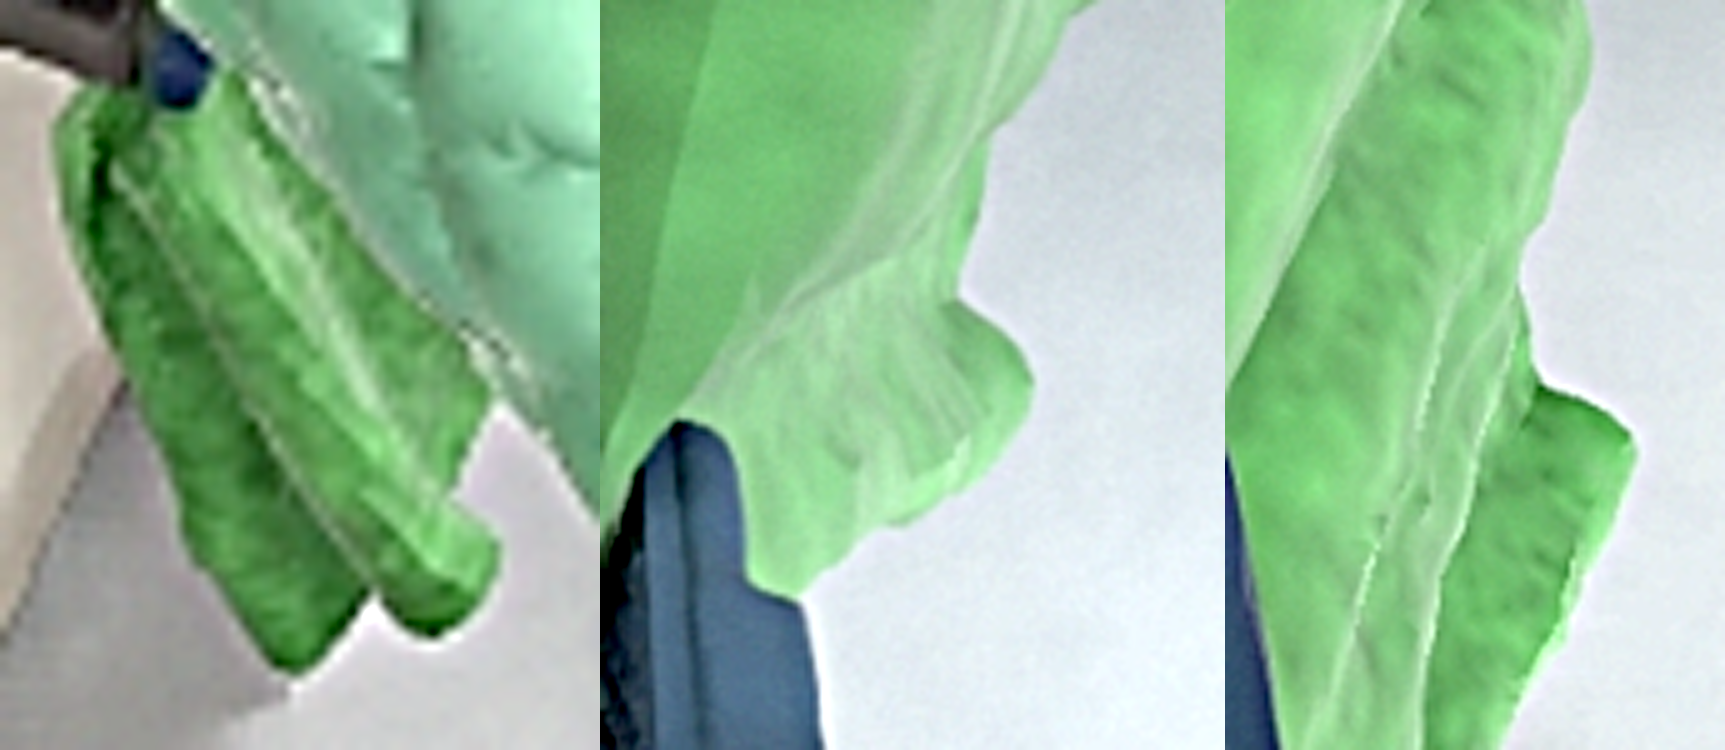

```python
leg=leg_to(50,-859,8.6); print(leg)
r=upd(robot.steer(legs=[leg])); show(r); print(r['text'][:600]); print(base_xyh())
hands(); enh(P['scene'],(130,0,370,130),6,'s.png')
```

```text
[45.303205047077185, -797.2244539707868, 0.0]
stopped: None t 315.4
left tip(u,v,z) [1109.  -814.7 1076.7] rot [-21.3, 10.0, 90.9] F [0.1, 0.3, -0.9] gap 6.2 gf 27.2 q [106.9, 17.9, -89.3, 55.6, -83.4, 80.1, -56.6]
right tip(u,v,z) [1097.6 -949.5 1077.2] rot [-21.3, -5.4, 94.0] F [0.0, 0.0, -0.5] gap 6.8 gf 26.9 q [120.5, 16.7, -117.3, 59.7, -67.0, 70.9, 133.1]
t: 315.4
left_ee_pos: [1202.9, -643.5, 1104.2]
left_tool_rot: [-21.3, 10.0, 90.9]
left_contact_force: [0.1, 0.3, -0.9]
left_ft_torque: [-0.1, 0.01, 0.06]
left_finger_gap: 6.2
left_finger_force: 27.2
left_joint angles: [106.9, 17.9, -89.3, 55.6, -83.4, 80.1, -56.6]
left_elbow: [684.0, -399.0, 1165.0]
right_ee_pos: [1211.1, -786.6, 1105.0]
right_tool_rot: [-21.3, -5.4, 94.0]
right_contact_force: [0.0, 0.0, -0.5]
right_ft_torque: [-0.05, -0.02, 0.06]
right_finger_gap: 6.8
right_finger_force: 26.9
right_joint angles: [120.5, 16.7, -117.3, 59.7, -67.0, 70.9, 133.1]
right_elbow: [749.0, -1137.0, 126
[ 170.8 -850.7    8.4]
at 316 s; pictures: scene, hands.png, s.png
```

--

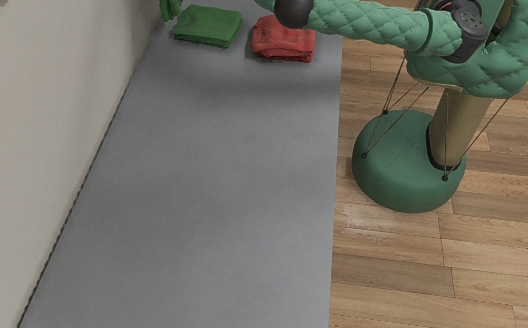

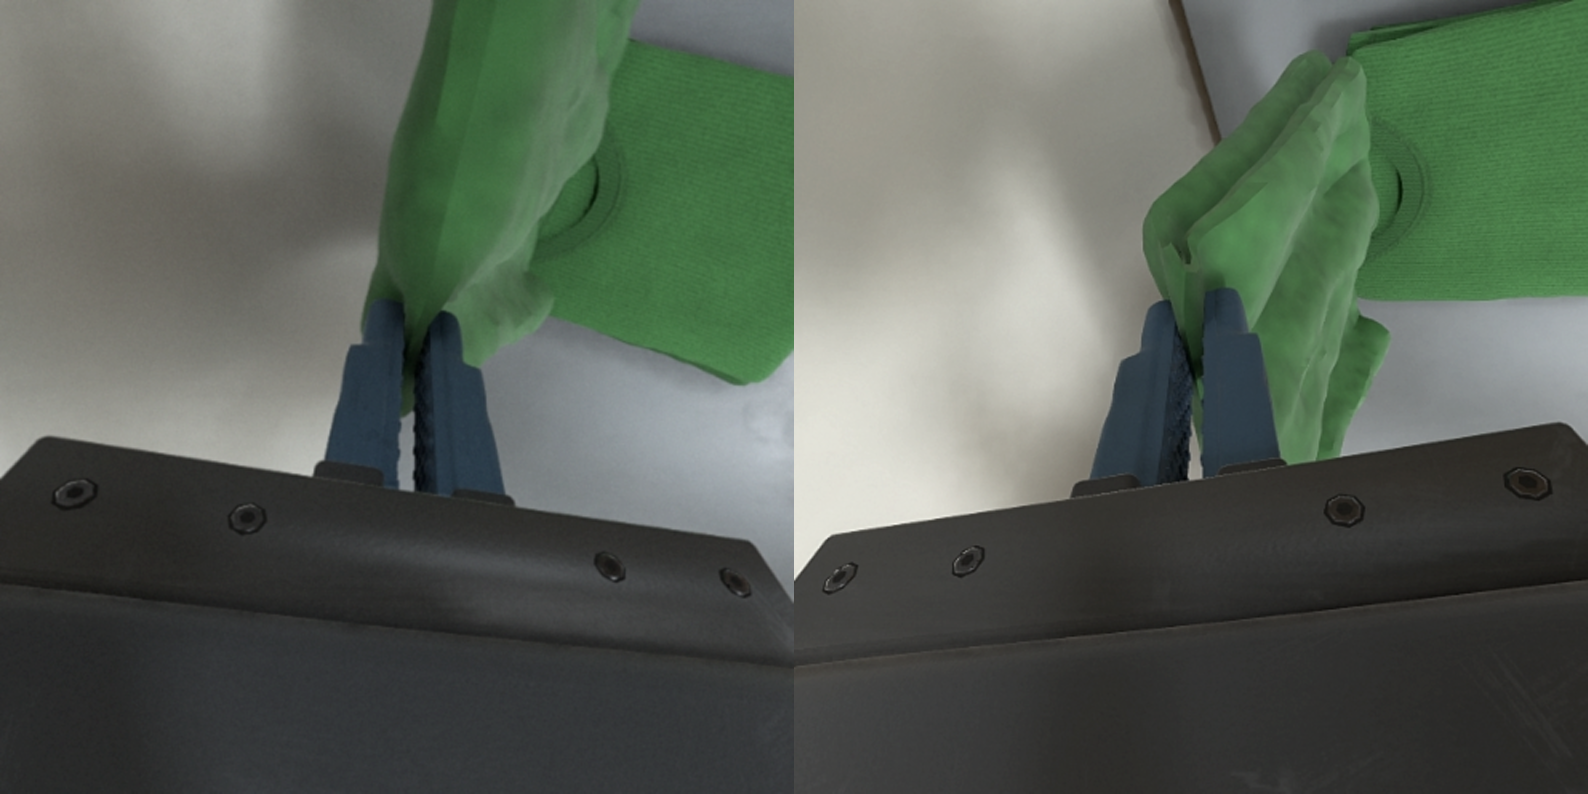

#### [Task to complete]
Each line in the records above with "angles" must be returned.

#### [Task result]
left_joint angles: [106.9, 17.9, -89.3, 55.6, -83.4, 80.1, -56.6]
right_joint angles: [120.5, 16.7, -117.3, 59.7, -67.0, 70.9, 133.1]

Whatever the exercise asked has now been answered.